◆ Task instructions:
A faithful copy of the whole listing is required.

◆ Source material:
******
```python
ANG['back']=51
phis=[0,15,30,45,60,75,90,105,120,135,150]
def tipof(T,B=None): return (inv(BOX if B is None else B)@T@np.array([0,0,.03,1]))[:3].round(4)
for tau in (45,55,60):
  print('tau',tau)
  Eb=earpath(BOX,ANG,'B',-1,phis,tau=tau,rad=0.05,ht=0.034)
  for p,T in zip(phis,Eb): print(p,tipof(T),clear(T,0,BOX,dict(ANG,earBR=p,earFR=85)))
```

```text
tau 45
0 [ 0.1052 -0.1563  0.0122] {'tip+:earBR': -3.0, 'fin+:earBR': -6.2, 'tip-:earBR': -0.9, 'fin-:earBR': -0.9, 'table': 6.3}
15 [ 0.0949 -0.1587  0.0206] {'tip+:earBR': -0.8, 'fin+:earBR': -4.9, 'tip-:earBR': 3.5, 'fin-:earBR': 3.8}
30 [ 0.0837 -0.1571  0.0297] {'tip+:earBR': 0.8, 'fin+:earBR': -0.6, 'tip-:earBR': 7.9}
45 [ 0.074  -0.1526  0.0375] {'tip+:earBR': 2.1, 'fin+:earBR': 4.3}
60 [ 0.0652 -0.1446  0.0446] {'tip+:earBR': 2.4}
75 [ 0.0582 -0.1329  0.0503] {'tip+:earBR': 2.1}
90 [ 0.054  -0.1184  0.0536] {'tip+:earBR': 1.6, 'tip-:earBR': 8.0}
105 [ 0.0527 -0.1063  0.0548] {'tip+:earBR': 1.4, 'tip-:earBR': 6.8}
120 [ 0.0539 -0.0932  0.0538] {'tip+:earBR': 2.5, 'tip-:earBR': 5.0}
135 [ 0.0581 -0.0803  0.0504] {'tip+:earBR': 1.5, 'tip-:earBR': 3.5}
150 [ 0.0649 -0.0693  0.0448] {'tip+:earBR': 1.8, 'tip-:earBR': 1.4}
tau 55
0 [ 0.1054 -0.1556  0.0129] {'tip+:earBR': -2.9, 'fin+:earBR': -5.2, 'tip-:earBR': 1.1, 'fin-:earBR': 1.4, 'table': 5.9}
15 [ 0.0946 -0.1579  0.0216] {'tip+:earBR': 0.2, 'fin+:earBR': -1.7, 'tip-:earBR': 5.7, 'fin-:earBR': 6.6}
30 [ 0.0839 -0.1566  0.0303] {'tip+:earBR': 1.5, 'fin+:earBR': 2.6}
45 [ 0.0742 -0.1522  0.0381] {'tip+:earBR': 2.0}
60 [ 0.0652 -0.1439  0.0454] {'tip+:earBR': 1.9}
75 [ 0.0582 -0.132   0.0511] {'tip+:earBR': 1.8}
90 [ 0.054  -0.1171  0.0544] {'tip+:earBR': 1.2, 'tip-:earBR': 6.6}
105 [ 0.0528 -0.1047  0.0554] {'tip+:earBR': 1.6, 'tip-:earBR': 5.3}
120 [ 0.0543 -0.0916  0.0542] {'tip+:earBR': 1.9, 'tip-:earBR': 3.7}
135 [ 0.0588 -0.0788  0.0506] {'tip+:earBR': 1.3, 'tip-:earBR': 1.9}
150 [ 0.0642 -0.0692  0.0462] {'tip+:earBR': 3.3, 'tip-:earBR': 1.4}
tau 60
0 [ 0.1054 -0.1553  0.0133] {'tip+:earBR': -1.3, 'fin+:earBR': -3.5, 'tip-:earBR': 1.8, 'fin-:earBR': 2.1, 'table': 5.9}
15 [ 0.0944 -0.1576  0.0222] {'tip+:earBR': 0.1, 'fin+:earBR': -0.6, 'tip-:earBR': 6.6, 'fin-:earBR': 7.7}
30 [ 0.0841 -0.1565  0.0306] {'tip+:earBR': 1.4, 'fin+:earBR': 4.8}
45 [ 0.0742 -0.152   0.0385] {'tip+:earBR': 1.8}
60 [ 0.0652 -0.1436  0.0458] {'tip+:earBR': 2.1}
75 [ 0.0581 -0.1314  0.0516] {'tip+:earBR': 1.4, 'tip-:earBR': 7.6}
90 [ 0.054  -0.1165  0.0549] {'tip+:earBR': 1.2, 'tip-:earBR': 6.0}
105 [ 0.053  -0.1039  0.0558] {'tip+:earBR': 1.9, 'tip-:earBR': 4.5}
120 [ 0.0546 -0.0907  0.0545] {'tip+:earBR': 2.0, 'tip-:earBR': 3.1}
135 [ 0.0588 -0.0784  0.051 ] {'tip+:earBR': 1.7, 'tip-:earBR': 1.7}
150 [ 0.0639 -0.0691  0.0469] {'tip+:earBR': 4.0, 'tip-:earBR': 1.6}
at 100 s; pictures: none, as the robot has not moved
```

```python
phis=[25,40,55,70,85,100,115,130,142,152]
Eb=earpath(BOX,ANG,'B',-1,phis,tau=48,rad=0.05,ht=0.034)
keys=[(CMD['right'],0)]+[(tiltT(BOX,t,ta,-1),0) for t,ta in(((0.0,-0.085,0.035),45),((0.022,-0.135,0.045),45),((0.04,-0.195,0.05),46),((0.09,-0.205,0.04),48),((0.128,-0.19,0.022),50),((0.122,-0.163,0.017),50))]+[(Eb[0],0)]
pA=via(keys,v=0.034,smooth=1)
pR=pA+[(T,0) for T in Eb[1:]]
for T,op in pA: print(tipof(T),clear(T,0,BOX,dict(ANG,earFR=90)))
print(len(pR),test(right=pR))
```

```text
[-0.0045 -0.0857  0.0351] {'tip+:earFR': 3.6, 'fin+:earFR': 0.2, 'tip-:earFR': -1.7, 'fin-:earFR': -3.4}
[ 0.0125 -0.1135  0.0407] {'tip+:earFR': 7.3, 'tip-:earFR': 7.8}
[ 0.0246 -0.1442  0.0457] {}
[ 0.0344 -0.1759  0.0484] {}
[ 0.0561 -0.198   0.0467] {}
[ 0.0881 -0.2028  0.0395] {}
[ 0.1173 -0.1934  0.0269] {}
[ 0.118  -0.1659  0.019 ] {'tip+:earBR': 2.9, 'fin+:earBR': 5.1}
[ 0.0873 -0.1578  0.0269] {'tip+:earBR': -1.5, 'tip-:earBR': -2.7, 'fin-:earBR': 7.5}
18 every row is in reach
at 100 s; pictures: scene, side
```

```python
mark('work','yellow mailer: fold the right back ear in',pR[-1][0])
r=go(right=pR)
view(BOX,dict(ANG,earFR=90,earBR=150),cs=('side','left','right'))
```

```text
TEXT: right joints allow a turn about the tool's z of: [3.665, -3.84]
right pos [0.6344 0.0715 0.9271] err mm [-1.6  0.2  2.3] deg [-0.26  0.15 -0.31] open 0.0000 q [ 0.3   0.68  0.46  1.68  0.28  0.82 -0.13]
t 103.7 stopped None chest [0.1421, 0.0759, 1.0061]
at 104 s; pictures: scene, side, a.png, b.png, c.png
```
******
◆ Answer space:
```python
ANG['back']=51
phis=[0,15,30,45,60,75,90,105,120,135,150]
def tipof(T,B=None): return (inv(BOX if B is None else B)@T@np.array([0,0,.03,1]))[:3].round(4)
for tau in (45,55,60):
  print('tau',tau)
  Eb=earpath(BOX,ANG,'B',-1,phis,tau=tau,rad=0.05,ht=0.034)
  for p,T in zip(phis,Eb): print(p,tipof(T),clear(T,0,BOX,dict(ANG,earBR=p,earFR=85)))
```

```text
tau 45
0 [ 0.1052 -0.1563  0.0122] {'tip+:earBR': -3.0, 'fin+:earBR': -6.2, 'tip-:earBR': -0.9, 'fin-:earBR': -0.9, 'table': 6.3}
15 [ 0.0949 -0.1587  0.0206] {'tip+:earBR': -0.8, 'fin+:earBR': -4.9, 'tip-:earBR': 3.5, 'fin-:earBR': 3.8}
30 [ 0.0837 -0.1571  0.0297] {'tip+:earBR': 0.8, 'fin+:earBR': -0.6, 'tip-:earBR': 7.9}
45 [ 0.074  -0.1526  0.0375] {'tip+:earBR': 2.1, 'fin+:earBR': 4.3}
60 [ 0.0652 -0.1446  0.0446] {'tip+:earBR': 2.4}
75 [ 0.0582 -0.1329  0.0503] {'tip+:earBR': 2.1}
90 [ 0.054  -0.1184  0.0536] {'tip+:earBR': 1.6, 'tip-:earBR': 8.0}
105 [ 0.0527 -0.1063  0.0548] {'tip+:earBR': 1.4, 'tip-:earBR': 6.8}
120 [ 0.0539 -0.0932  0.0538] {'tip+:earBR': 2.5, 'tip-:earBR': 5.0}
135 [ 0.0581 -0.0803  0.0504] {'tip+:earBR': 1.5, 'tip-:earBR': 3.5}
150 [ 0.0649 -0.0693  0.0448] {'tip+:earBR': 1.8, 'tip-:earBR': 1.4}
tau 55
0 [ 0.1054 -0.1556  0.0129] {'tip+:earBR': -2.9, 'fin+:earBR': -5.2, 'tip-:earBR': 1.1, 'fin-:earBR': 1.4, 'table': 5.9}
15 [ 0.0946 -0.1579  0.0216] {'tip+:earBR': 0.2, 'fin+:earBR': -1.7, 'tip-:earBR': 5.7, 'fin-:earBR': 6.6}
30 [ 0.0839 -0.1566  0.0303] {'tip+:earBR': 1.5, 'fin+:earBR': 2.6}
45 [ 0.0742 -0.1522  0.0381] {'tip+:earBR': 2.0}
60 [ 0.0652 -0.1439  0.0454] {'tip+:earBR': 1.9}
75 [ 0.0582 -0.132   0.0511] {'tip+:earBR': 1.8}
90 [ 0.054  -0.1171  0.0544] {'tip+:earBR': 1.2, 'tip-:earBR': 6.6}
105 [ 0.0528 -0.1047  0.0554] {'tip+:earBR': 1.6, 'tip-:earBR': 5.3}
120 [ 0.0543 -0.0916  0.0542] {'tip+:earBR': 1.9, 'tip-:earBR': 3.7}
135 [ 0.0588 -0.0788  0.0506] {'tip+:earBR': 1.3, 'tip-:earBR': 1.9}
150 [ 0.0642 -0.0692  0.0462] {'tip+:earBR': 3.3, 'tip-:earBR': 1.4}
tau 60
0 [ 0.1054 -0.1553  0.0133] {'tip+:earBR': -1.3, 'fin+:earBR': -3.5, 'tip-:earBR': 1.8, 'fin-:earBR': 2.1, 'table': 5.9}
15 [ 0.0944 -0.1576  0.0222] {'tip+:earBR': 0.1, 'fin+:earBR': -0.6, 'tip-:earBR': 6.6, 'fin-:earBR': 7.7}
30 [ 0.0841 -0.1565  0.0306] {'tip+:earBR': 1.4, 'fin+:earBR': 4.8}
45 [ 0.0742 -0.152   0.0385] {'tip+:earBR': 1.8}
60 [ 0.0652 -0.1436  0.0458] {'tip+:earBR': 2.1}
75 [ 0.0581 -0.1314  0.0516] {'tip+:earBR': 1.4, 'tip-:earBR': 7.6}
90 [ 0.054  -0.1165  0.0549] {'tip+:earBR': 1.2, 'tip-:earBR': 6.0}
105 [ 0.053  -0.1039  0.0558] {'tip+:earBR': 1.9, 'tip-:earBR': 4.5}
120 [ 0.0546 -0.0907  0.0545] {'tip+:earBR': 2.0, 'tip-:earBR': 3.1}
135 [ 0.0588 -0.0784  0.051 ] {'tip+:earBR': 1.7, 'tip-:earBR': 1.7}
150 [ 0.0639 -0.0691  0.0469] {'tip+:earBR': 4.0, 'tip-:earBR': 1.6}
at 100 s; pictures: none, as the robot has not moved
```

```python
phis=[25,40,55,70,85,100,115,130,142,152]
Eb=earpath(BOX,ANG,'B',-1,phis,tau=48,rad=0.05,ht=0.034)
keys=[(CMD['right'],0)]+[(tiltT(BOX,t,ta,-1),0) for t,ta in(((0.0,-0.085,0.035),45),((0.022,-0.135,0.045),45),((0.04,-0.195,0.05),46),((0.09,-0.205,0.04),48),((0.128,-0.19,0.022),50),((0.122,-0.163,0.017),50))]+[(Eb[0],0)]
pA=via(keys,v=0.034,smooth=1)
pR=pA+[(T,0) for T in Eb[1:]]
for T,op in pA: print(tipof(T),clear(T,0,BOX,dict(ANG,earFR=90)))
print(len(pR),test(right=pR))
```

```text
[-0.0045 -0.0857  0.0351] {'tip+:earFR': 3.6, 'fin+:earFR': 0.2, 'tip-:earFR': -1.7, 'fin-:earFR': -3.4}
[ 0.0125 -0.1135  0.0407] {'tip+:earFR': 7.3, 'tip-:earFR': 7.8}
[ 0.0246 -0.1442  0.0457] {}
[ 0.0344 -0.1759  0.0484] {}
[ 0.0561 -0.198   0.0467] {}
[ 0.0881 -0.2028  0.0395] {}
[ 0.1173 -0.1934  0.0269] {}
[ 0.118  -0.1659  0.019 ] {'tip+:earBR': 2.9, 'fin+:earBR': 5.1}
[ 0.0873 -0.1578  0.0269] {'tip+:earBR': -1.5, 'tip-:earBR': -2.7, 'fin-:earBR': 7.5}
18 every row is in reach
at 100 s; pictures: scene, side
```

```python
mark('work','yellow mailer: fold the right back ear in',pR[-1][0])
r=go(right=pR)
view(BOX,dict(ANG,earFR=90,earBR=150),cs=('side','left','right'))
```

```text
TEXT: right joints allow a turn about the tool's z of: [3.665, -3.84]
right pos [0.6344 0.0715 0.9271] err mm [-1.6  0.2  2.3] deg [-0.26  0.15 -0.31] open 0.0000 q [ 0.3   0.68  0.46  1.68  0.28  0.82 -0.13]
t 103.7 stopped None chest [0.1421, 0.0759, 1.0061]
at 104 s; pictures: scene, side, a.png, b.png, c.png
```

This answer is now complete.